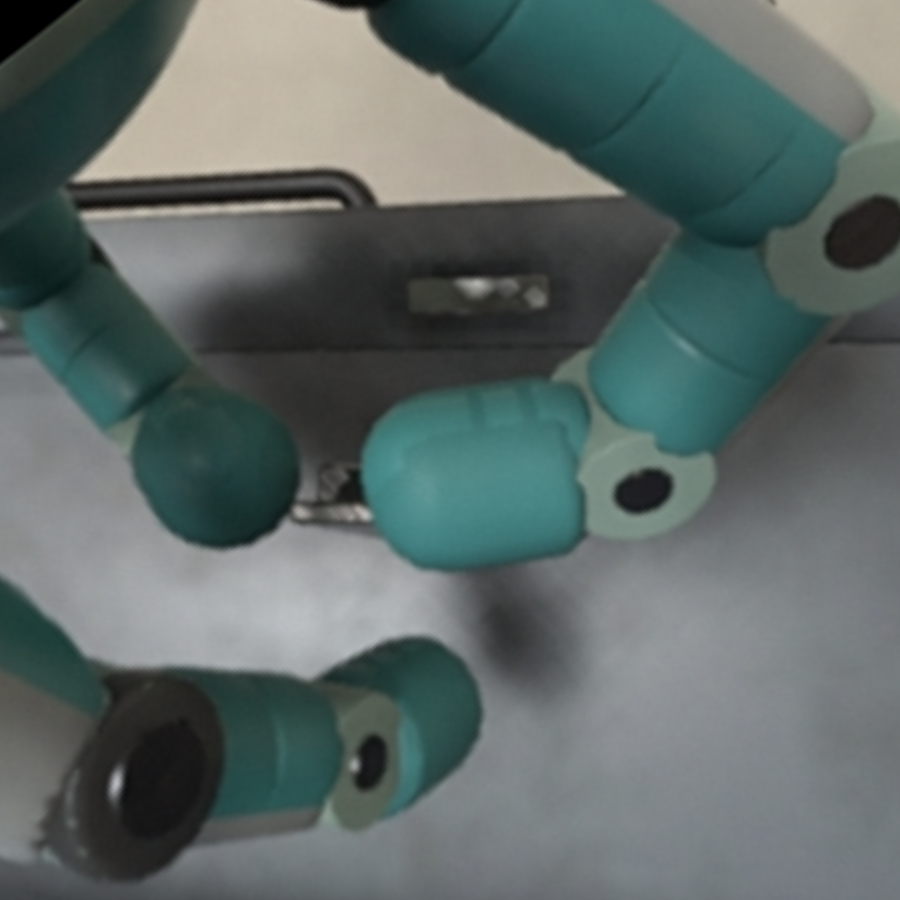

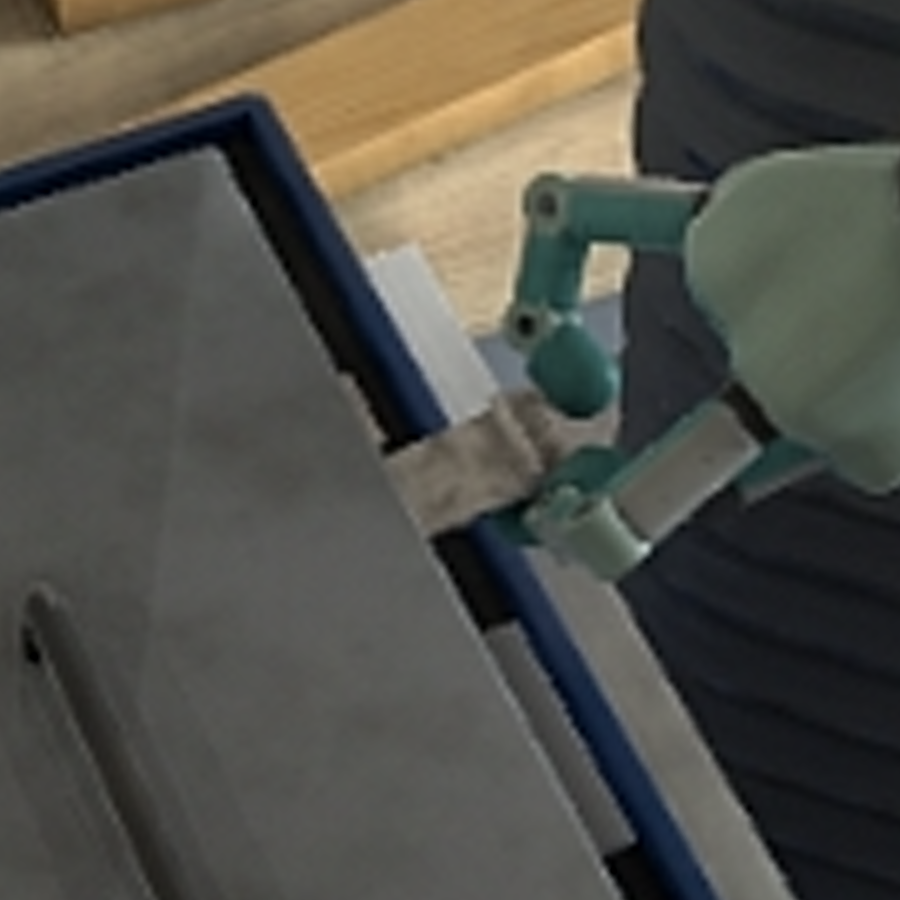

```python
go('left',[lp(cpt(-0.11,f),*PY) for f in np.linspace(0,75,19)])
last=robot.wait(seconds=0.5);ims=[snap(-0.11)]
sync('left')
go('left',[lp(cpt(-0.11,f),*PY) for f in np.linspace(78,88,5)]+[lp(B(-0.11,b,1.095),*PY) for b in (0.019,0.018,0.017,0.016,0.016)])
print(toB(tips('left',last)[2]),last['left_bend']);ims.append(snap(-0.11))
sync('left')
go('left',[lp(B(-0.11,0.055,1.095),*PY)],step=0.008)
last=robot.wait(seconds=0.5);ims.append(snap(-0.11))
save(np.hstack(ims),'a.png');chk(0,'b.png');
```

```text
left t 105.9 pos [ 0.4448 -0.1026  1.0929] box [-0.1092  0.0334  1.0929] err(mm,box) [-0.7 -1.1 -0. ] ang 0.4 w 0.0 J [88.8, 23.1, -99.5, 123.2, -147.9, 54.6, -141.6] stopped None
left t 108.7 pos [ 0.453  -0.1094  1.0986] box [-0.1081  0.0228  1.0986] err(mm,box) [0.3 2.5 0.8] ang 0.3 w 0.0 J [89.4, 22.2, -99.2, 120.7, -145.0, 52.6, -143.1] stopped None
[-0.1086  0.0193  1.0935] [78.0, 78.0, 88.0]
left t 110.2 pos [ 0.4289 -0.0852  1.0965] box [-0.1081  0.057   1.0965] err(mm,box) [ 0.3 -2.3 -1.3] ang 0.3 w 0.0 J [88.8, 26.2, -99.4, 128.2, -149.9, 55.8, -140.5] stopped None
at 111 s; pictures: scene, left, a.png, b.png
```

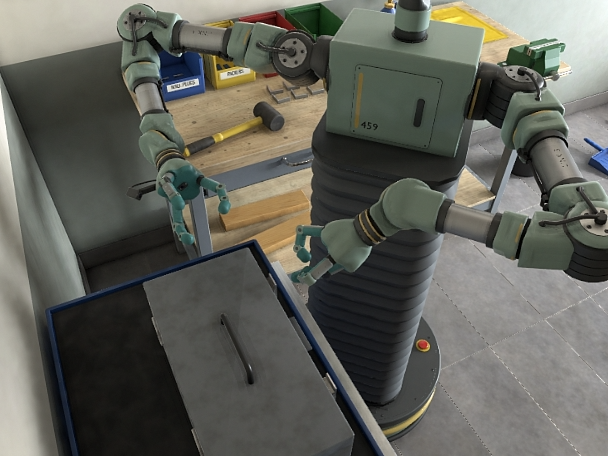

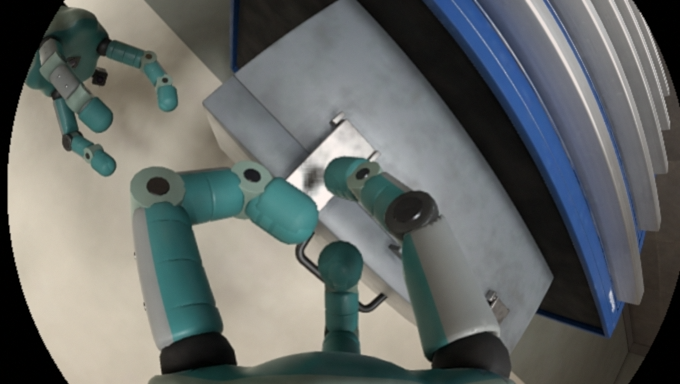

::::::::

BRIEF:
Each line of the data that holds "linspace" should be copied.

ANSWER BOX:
go('left',[lp(cpt(-0.11,f),*PY) for f in np.linspace(0,75,19)])
go('left',[lp(cpt(-0.11,f),*PY) for f in np.linspace(78,88,5)]+[lp(B(-0.11,b,1.095),*PY) for b in (0.019,0.018,0.017,0.016,0.016)])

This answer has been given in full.